「てるてるソング」 小野塚テルの一日一冊一感動『感動の仕入れ!』日記

毎日の読書、映画、グルメ、流し、人との出会いなど様々なものから感動を得ています。特に本は年間300~400冊読破します。人々を『感』させ『動』に導き、『感する人』になるようにそのエッセンスを紹介しています。

「「やりがい搾取」の農業論」(野口憲一)

 
ワタシが、明治大学農学部出身なのは、兄の影響から。兄が農学部に入学したとき「なんで、農学部なの?だっせー!!!」と思っていたのだが、「ミイラ取りがミイラになって」同じ大学の同じ農学部農芸化学に進学したのだった。だから「農」という字には思わず反応してしまう。紆余曲折して、結局「食」の世界に戻ってきてしまった。(笑)(・∀・)
 
さて、この本。そう、そう、そのとおりだー!「いつまでも豊作貧乏、キレイゴトの有機農業……。単なる「食糧生産係」から脱し、農家が農業の主導権を取り戻すためには何をすればいいのか」そのエッセンスを紹介しよう。
 
 
日本の農業では生産物は常に安値安定、もっと言えば「豊作貧乏」になることが最初から運命づけられています。大量生産と価値は反比例します。作れば作るほど、商品の価値は下がっていく。ですから、日本社会では農業を営み続ける限り、農家は半永久的に安価な農作物を販売し続けなければならない。結果的に、農家の経済規模は拡大しにくくし、農業は社会から尊敬されない職業になっているというのが私の見解です。
 
・日本の農業界では、一部の例外を除いて豊作貧乏が常識なのです。
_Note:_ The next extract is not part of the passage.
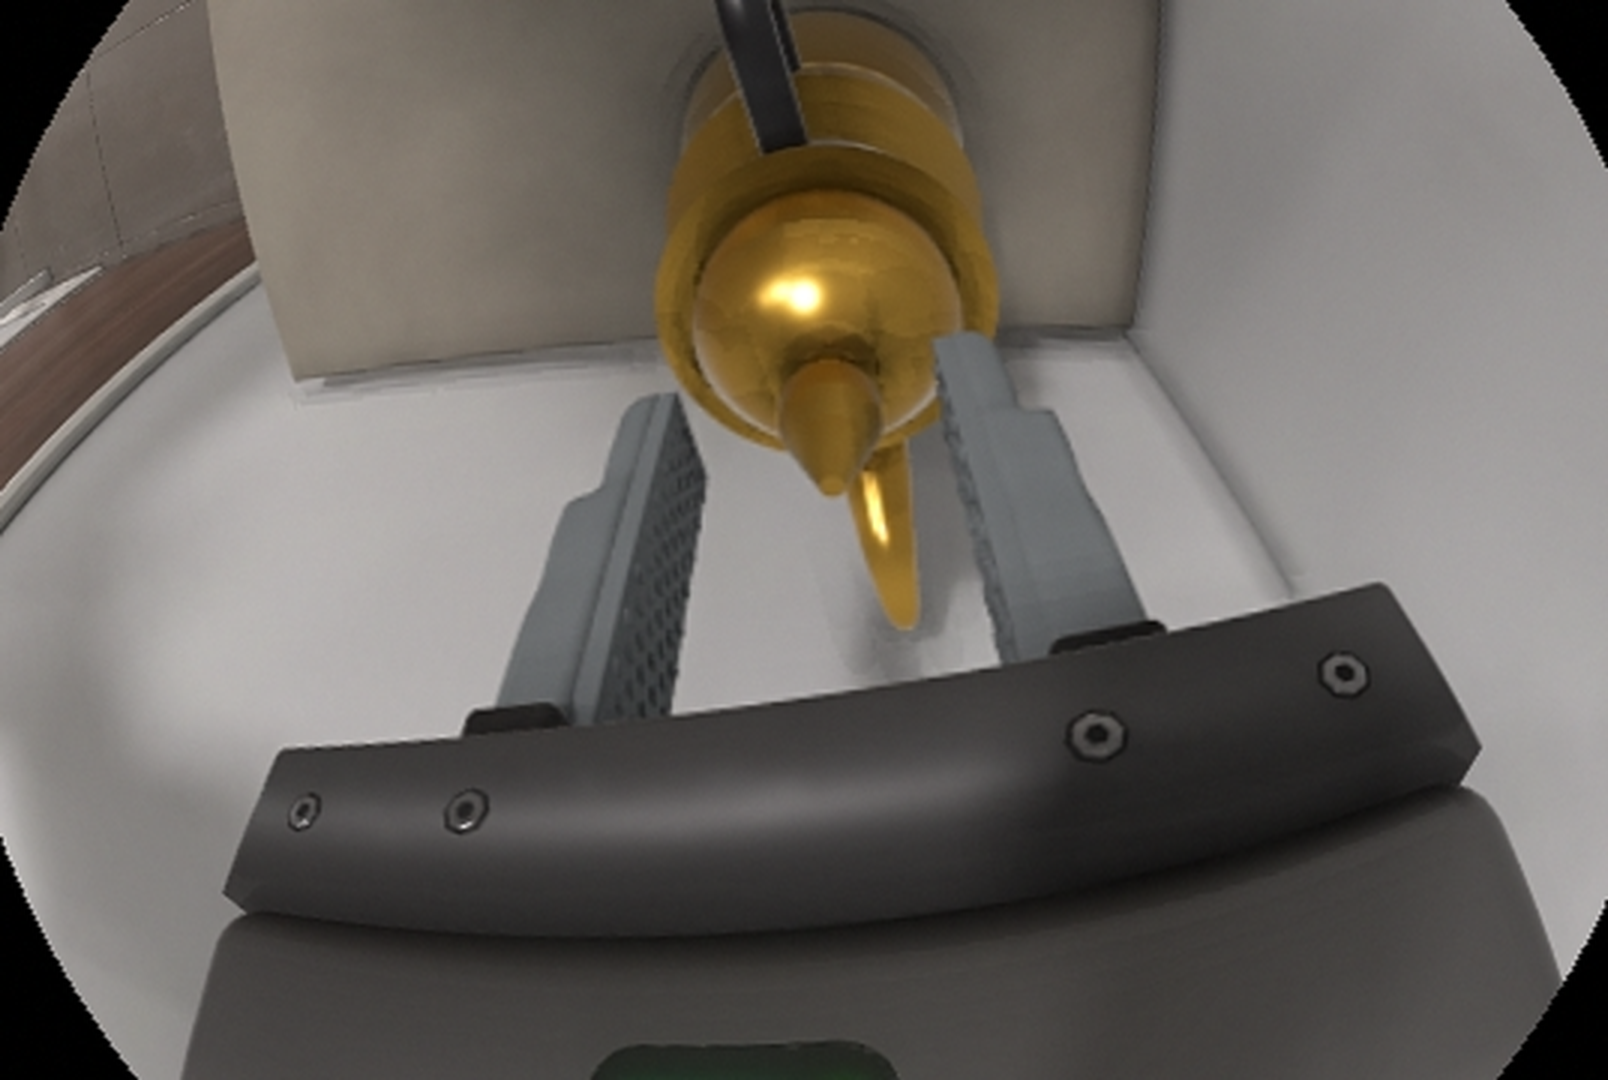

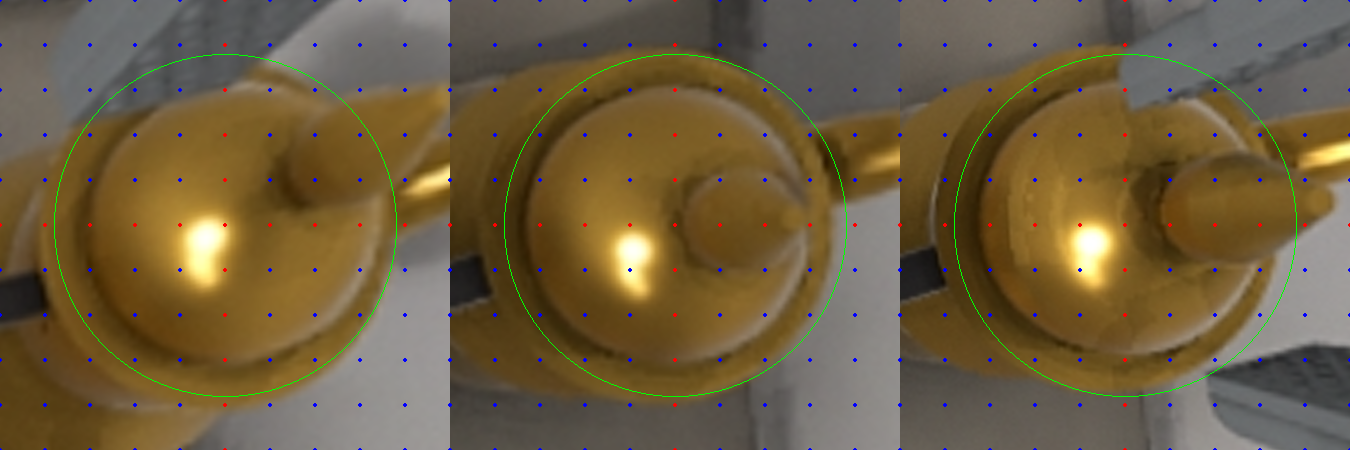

天候と関係なく農家が豊作貧乏になることが既定路線になっているのです。このことは農家だけの問題ではなく、真綿で首を絞めるように、日本社会全体を蝕んでいきます。この構造を破壊しない限り、日本が永きにわたって維持してきた豊かな食文化も崩壊してしまいかねません。なぜ、このような構造が出来上がってしまったのか?
 
・農家にとっては当り前ですが、どれだけ手間をかけたかによって味や見た目は大きく異なります。ブドウの逆三角形のカタチやゴルフボール大くらいの高級ブドウは当り前でも偶然もでもなく、農家によって手入れされた結果なのです。
 
そもそも、日本の農産物が1袋100円くらいで販売されている理由は何でしょう?強いて上げれば「みんなが100円ぐらいだと思っているから」です。まず、生産者が、大体それぐらいが適正な値段だと思っています。スーパーも消費者も。そうして小松菜の値段は1袋100円ぐらいだという相場観が成立します。
 
どうして日本人は国内調達できるホワイトアスパラを、わざわざフランスから航空燃料を使用してまで輸入しているのか、どうしてこんな値段で売れるのか。日本産よりも美味しいからでも鮮度の良さでもない。4倍の価格差に値するような「美味しさの違い」があるとも思えない。
 
・M氏に、ミカン農家のとって技術とは何かと問うと剪定である」と断言しました。